Now, it’d be one thing if those vulnerabilities were little flaws that could easily be patched or mitigated. But they’re often pretty major holes. The 45% of code that failed the security check produced a vulnerability that was part of the Open Worldwide Application Security Project’s top 10 security vulnerabilities—issues like broken access control, cryptographic failures, and data integrity failures. Basically, the output has big enough issues that you wouldn’t want to just spin it up and push it live, unless you’re looking to get hacked.

Perhaps the most interesting finding of the study, though, is not simply that AI models are regularly producing insecure code. It’s that the models don’t seem to be getting any better. While syntax has significantly improved over the last two years, with LLMs producing compilable code nearly all the time now, the security of said code has basically remained flat the whole time. Even newer and larger models are failing to generate significantly more secure code.
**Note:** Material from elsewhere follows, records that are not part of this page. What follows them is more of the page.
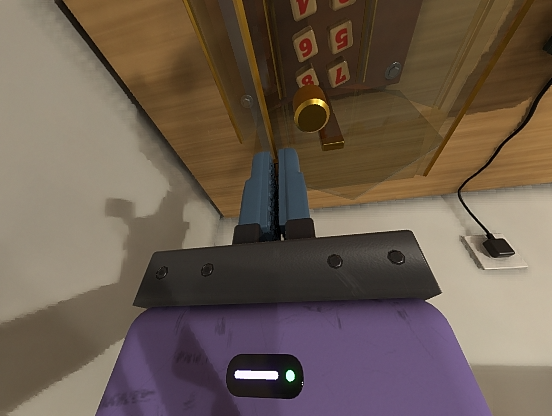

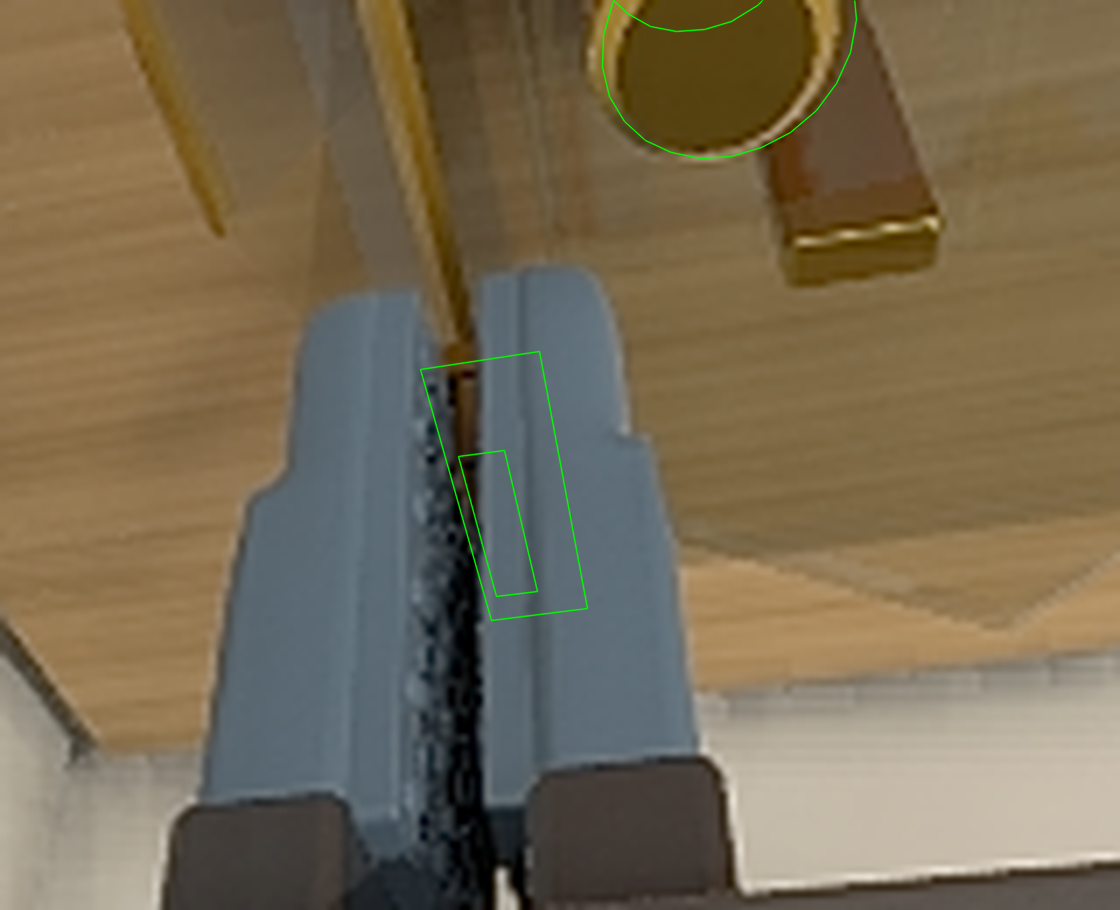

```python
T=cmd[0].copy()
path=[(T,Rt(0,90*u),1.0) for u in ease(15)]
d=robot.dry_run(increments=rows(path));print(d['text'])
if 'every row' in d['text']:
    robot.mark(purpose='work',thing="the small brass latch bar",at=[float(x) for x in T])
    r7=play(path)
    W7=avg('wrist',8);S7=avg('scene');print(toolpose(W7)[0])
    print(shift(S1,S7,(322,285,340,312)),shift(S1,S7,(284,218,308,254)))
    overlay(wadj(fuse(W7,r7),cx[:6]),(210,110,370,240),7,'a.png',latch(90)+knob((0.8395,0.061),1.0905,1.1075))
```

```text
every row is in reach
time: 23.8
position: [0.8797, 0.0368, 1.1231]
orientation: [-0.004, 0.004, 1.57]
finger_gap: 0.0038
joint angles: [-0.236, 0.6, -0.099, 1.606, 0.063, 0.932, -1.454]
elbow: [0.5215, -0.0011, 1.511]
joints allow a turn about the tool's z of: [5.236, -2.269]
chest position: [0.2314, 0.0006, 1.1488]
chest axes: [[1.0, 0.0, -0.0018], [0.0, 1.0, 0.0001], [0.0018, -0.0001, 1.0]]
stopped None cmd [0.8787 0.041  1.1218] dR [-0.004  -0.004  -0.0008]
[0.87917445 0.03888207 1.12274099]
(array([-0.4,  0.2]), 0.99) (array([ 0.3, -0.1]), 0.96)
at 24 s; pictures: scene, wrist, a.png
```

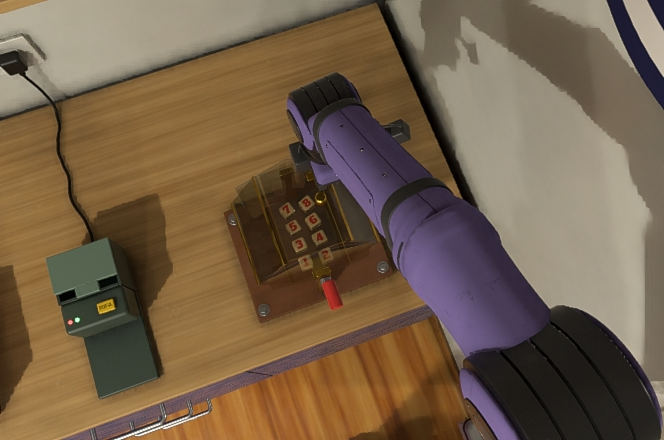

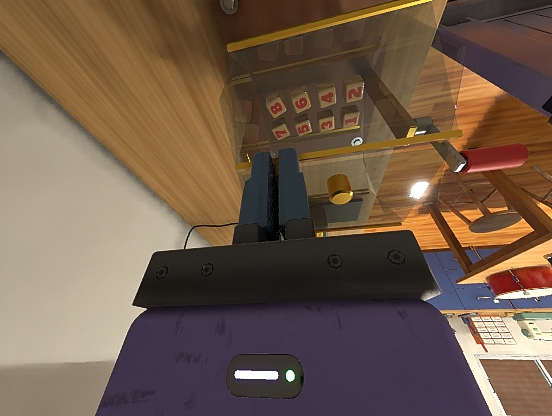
The fact that the baseline of secure output for AI-generated code isn’t improving is a problem, because the use of AI in programming is getting more popular, and the surface area for attack is increasing. Earlier this month, 404 Media reported on how a hacker managed to get Amazon’s AI coding agent to delete the files of computers that it was used on by injecting malicious code with hidden instructions into the GitHub repository for the tool.

Meanwhile, as AI agents become more common, so do agents capable of cracking the very same code. Recent research out of the University of California, Berkeley, found that AI models are getting very good at identifying exploitable bugs in code. So AI models are consistently generating insecure code, and other AI models are getting really good at spotting those vulnerabilities and exploiting them. That’s all probably fine.